En petite suite de notre chronique consacrée à l’époque où le vin d’Algérie fit les beaux jours du négoce, sur les quais d’Alger, d’Oran et de Sète… ou encore de Paris, nous vous emmenons faire un petit détour de l’autre côté de la Méditerranée, posant ses premiers pas sur les collines du littoral algérien, là où il y a bien longtemps la “préhistorique” lambrusque sauvage accrochait ses lianes aux arbres, offrant ses petits grains de raisin aux ancêtres du peuple berbère.
De la même histoire…

En des temps immémoriaux et en bien des horizons, la vigne a lié son destin à celui des hommes et, sur notre terre du Languedoc, la tradition accorde aux Grecs l’introduction de sa culture et aux Romains les prémices d’un savoir-faire du vin.

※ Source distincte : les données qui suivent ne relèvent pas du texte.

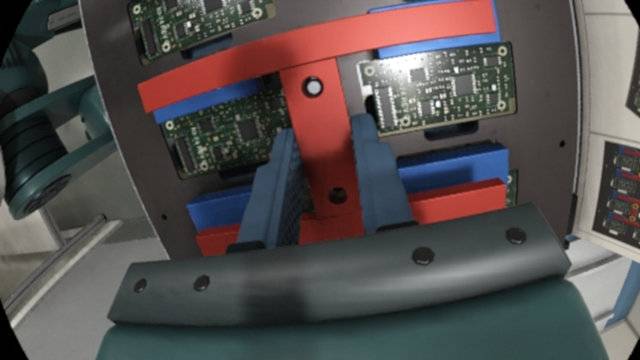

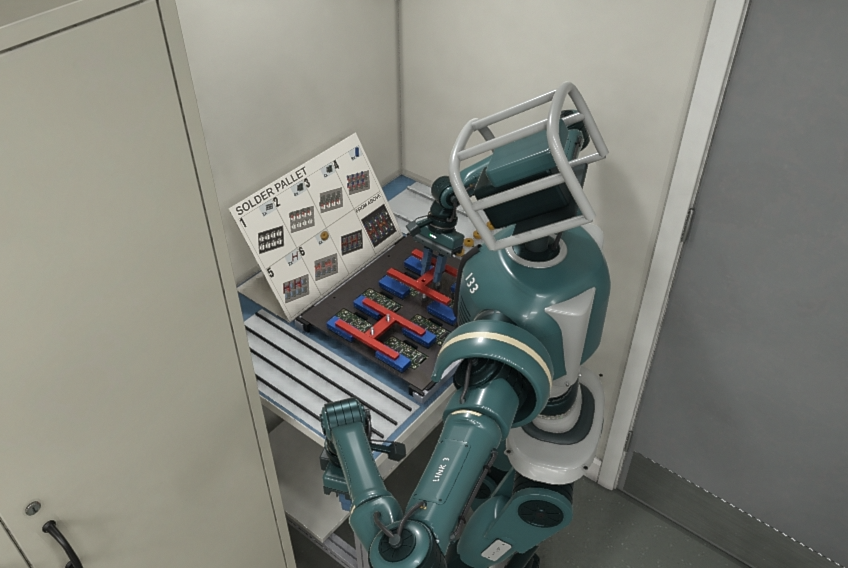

Cependant ethnologues et historiens nous ont montré que nos Gaulois connaissaient déjà la douce saveur du raisin et que la fameuse Vitis vinifera était bien présente sur les terres du golfe du Lion déjà au IIIe millénaire avant notre ère. Et n’en déplaise à notre ego viti-vinicole, ce n’était pas exception. En effet l’histoire de la vigne, entre autres autour du bassin méditerranéen et en Algérie en particulier, s’est enracinée d’une façon tellement semblable, depuis ses origines sauvages en passant par les grands voyageurs phéniciens et grecs qui y transmirent les mêmes pratiques et traditions… menant à la création de ce savant breuvage qu’est le vin.

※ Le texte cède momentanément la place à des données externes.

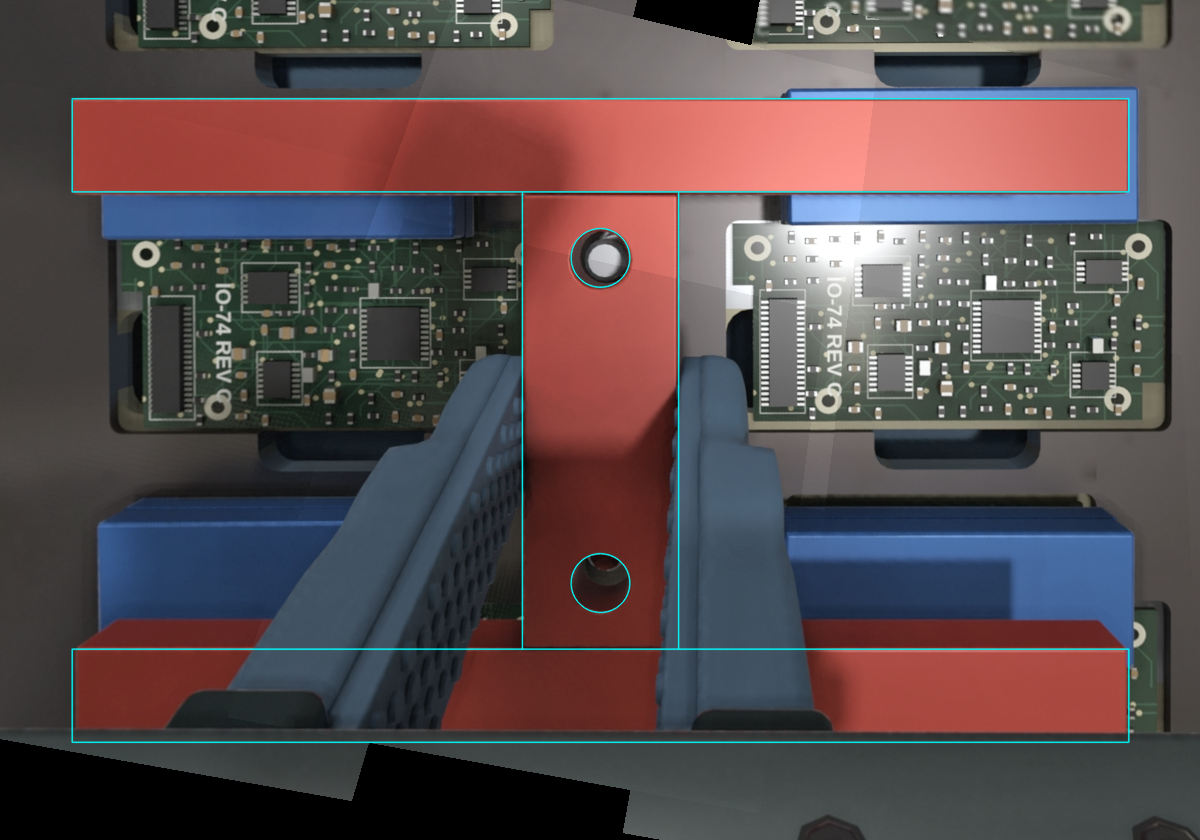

Avec les cépages languedociens

Alors qu’avant 1830, année de la colonisation, la surface des petites parcelles de vignes en Algérie était estimée à environ 2 000 ha, le pays va faire l’objet de toutes les attentions des instances françaises. Il faut y développer le vignoble ! D’années en années les surfaces vont dès lors grandir pour quasi être multipliées par cent et atteindre 171 723 ha en moins de quarante ans. C’est en fait entre 1850 et 1885 que cette progression voit réellement son plein essor. La Banque de l'Algérie et Paris offrent les meilleures conditions à de nombreux vignerons pour venir s’installer. Et ceux du Languedoc, forts de leur expérience et leurs traditions souvent familiales, sont les principaux à embarquer et à s’installer “là-bas”. Les exploitations grandissent. Ils y plantent leurs cépages habituels, essentiellement les robustes carignan, cinsault et grenache, rompus aux sols calcaires et caillouteux. Les tonneaux gorgés de vin s’entassent sur les quais à destination de Sète. Et comme vu dans notre précédente chronique, le négoce des “algéries”, ces vins d’un département alors français, est favorisé par la loi douanière qui permet l’entrée en Métropole en exemptant de taxe. Oran deviendra le premier département viticole (il s’y comptait 26 235 viticulteurs en 1959), devant Alger et Constantine.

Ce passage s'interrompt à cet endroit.